Шенье дает коллективный портрет вождей террора, называя их по именам (которые мы опустим, тем более что М. в этом за ним не следует), применяя ядовитые перифразы и изобличая их неизменно гнусное поведение в виде серий однородных глаголов в наст. вр. Проходит и образ главаря разбойной банды.
Они — приказчики разбоя, ужасный ареопаг воров и убийц, извращенная банда (ces porte-plumets, ces commis de carnage <…> horrible aréopage De voleurs et de meurtriers <…> leur bande perverse, — ср. сброд вождей у М.); они же — порочная шайка (horde impure).

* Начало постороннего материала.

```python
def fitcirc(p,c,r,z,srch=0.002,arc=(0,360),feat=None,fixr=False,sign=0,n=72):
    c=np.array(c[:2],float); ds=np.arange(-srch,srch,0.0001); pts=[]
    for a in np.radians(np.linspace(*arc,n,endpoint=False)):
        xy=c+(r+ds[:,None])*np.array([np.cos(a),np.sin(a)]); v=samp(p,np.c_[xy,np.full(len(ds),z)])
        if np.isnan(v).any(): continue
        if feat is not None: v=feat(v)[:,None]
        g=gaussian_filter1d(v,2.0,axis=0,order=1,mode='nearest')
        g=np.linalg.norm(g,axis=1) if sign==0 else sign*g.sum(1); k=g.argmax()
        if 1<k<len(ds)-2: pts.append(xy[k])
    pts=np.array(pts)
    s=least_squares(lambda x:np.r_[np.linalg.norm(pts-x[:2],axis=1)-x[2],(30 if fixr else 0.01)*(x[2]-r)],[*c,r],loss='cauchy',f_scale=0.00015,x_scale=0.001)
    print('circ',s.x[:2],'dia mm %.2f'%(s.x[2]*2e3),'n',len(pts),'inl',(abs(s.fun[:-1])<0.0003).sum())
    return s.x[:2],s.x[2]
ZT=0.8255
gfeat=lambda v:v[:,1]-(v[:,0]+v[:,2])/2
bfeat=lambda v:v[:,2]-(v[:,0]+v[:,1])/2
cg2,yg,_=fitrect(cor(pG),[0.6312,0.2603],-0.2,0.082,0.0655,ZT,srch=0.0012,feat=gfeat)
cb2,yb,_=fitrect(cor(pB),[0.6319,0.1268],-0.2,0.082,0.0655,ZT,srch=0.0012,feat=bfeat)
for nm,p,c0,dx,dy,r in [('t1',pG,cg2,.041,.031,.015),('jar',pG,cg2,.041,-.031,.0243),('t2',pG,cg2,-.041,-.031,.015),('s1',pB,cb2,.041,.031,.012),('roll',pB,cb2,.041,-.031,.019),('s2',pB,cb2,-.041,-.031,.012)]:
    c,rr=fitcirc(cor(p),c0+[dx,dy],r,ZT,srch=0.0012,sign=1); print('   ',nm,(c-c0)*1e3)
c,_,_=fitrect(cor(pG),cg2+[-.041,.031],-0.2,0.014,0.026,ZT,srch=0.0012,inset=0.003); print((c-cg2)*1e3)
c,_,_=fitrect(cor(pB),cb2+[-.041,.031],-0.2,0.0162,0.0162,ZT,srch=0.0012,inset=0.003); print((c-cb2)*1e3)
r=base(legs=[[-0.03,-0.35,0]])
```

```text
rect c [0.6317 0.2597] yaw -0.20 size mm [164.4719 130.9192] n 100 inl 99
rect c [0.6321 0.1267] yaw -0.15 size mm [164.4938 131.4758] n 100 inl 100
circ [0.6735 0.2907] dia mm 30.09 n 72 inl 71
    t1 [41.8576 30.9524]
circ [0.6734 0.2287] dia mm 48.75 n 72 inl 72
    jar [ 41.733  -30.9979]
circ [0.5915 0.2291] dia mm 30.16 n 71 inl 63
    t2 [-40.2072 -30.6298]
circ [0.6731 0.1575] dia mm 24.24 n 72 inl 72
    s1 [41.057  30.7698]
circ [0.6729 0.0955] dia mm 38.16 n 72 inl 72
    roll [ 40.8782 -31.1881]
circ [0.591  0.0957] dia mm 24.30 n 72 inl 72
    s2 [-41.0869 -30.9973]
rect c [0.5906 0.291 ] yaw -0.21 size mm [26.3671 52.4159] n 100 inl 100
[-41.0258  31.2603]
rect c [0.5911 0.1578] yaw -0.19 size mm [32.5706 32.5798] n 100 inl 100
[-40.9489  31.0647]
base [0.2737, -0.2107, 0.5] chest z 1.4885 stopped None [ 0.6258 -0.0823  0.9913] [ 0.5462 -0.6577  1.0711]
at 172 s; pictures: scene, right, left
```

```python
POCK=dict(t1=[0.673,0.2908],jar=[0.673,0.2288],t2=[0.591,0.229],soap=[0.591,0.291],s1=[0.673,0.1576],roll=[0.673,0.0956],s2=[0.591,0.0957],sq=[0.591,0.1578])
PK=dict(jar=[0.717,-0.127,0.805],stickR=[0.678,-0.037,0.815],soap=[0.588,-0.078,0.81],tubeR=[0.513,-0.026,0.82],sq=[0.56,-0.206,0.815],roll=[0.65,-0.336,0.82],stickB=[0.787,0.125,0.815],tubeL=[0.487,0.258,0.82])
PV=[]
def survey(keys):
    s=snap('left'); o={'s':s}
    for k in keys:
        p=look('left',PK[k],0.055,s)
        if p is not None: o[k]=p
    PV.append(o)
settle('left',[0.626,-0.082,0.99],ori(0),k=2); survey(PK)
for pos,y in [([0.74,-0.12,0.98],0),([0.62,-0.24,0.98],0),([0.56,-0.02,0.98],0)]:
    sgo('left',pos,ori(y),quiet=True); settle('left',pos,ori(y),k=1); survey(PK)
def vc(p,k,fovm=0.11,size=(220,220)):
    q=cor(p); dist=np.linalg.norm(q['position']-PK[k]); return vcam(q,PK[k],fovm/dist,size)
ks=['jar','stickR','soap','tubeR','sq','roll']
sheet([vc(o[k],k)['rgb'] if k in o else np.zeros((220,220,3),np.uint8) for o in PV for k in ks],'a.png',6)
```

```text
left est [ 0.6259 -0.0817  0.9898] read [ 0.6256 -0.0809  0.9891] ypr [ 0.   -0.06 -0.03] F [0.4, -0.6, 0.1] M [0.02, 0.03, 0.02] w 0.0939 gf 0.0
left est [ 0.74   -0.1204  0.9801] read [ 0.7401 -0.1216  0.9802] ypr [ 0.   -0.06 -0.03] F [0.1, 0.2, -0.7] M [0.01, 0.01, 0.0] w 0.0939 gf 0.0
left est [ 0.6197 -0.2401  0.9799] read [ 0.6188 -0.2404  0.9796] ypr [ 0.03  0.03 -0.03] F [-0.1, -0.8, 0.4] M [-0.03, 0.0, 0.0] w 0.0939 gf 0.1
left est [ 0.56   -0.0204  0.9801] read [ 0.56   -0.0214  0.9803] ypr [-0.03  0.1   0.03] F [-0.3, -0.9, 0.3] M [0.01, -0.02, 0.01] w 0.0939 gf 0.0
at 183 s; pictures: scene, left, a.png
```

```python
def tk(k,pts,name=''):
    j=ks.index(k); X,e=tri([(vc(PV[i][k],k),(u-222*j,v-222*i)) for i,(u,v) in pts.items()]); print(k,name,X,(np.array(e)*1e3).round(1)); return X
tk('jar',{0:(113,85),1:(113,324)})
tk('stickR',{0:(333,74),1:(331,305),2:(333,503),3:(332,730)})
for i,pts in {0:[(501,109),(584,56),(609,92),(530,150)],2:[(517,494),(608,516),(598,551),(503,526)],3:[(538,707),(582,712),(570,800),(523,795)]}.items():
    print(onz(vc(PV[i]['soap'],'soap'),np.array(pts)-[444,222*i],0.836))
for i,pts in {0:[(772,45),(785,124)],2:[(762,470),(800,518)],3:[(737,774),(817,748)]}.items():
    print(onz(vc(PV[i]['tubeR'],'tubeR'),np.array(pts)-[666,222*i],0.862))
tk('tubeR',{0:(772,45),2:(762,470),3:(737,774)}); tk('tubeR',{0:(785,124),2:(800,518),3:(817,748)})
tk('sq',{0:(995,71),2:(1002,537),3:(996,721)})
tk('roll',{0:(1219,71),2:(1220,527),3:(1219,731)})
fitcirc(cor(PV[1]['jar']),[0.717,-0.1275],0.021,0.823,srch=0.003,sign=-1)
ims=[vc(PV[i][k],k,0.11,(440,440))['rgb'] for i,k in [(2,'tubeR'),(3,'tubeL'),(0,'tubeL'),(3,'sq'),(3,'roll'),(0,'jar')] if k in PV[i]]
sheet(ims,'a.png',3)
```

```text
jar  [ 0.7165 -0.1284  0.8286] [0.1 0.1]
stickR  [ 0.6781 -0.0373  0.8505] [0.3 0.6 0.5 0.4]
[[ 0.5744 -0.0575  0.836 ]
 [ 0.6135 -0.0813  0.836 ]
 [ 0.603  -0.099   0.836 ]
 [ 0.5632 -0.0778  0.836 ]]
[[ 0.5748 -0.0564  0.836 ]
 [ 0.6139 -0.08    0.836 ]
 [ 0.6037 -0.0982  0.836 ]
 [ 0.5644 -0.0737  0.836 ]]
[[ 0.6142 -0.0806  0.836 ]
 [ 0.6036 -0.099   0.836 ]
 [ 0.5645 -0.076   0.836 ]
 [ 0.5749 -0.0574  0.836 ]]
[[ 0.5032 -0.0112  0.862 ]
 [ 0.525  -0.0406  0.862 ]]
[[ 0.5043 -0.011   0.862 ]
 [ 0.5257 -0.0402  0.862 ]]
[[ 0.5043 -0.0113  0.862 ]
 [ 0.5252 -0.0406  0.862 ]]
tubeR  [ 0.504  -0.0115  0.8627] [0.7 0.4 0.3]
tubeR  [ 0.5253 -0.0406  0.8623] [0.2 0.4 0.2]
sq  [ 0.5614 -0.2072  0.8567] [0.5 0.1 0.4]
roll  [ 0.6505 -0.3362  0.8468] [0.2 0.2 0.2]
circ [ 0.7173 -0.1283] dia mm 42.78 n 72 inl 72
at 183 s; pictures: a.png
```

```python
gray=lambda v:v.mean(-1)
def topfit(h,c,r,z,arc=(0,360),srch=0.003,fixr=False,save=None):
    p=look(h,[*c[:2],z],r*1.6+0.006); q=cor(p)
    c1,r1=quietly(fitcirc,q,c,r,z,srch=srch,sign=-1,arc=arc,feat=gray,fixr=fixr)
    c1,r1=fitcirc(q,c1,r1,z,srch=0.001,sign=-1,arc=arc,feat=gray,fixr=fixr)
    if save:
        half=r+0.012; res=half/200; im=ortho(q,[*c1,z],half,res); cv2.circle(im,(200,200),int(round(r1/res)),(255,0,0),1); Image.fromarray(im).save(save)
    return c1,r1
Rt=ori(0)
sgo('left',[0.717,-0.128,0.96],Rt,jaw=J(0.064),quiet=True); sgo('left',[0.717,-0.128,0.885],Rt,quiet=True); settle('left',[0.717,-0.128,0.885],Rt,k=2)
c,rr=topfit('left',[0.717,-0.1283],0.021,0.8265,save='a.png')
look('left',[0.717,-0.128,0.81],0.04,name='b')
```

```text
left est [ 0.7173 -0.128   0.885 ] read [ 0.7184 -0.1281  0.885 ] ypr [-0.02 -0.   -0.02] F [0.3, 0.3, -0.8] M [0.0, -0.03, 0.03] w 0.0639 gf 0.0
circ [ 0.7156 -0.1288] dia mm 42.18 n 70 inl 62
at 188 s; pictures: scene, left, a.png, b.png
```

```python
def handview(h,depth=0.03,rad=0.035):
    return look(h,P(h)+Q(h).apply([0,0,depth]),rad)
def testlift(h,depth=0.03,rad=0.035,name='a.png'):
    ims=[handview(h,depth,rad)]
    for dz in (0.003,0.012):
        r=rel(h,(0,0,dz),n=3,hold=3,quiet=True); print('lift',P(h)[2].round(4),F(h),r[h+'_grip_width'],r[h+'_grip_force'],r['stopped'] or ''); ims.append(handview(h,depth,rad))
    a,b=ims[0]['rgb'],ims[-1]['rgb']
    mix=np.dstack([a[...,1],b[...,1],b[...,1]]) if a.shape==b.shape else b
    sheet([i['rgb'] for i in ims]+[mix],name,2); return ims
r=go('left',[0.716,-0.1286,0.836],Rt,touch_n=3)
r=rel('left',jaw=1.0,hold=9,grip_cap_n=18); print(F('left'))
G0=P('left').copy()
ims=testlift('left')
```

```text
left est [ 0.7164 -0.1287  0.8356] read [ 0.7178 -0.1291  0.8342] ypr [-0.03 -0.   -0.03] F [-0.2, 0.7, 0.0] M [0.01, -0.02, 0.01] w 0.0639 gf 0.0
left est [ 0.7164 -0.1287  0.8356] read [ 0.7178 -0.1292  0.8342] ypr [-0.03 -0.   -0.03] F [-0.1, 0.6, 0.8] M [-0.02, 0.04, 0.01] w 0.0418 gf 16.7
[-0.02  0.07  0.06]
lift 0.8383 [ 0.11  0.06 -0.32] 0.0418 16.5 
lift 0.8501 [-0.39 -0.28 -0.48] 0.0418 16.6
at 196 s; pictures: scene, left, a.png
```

Прообраз мандельштамовских строк о вождях являют две длинные глагольные серии, венчаемые явлением Главного: On y chante; on y joue; on y lève des jupes; On y fait chansons et bons mots; L’un pousse <…> Un ballon tout gonflé de vent <…> L’autre court; l’autre saute; et braillent, boivent, rient Politiqueurs et raisonneurs; <…> Des juges-tigres, nos seigneurs, Le pourvoyeur paraît. Quelle sera la proie <…> aujourd’hui? (букв. Там поют, там играют, там задирают юбки, там сочиняют песни и остроты; один надувает шар [пустого красноречия]; тот бежит; тот прыгает; кричат, пьют, смеются политиканы и болтуны; появляется поставщик очередных жертв для наших господ судей-тигров).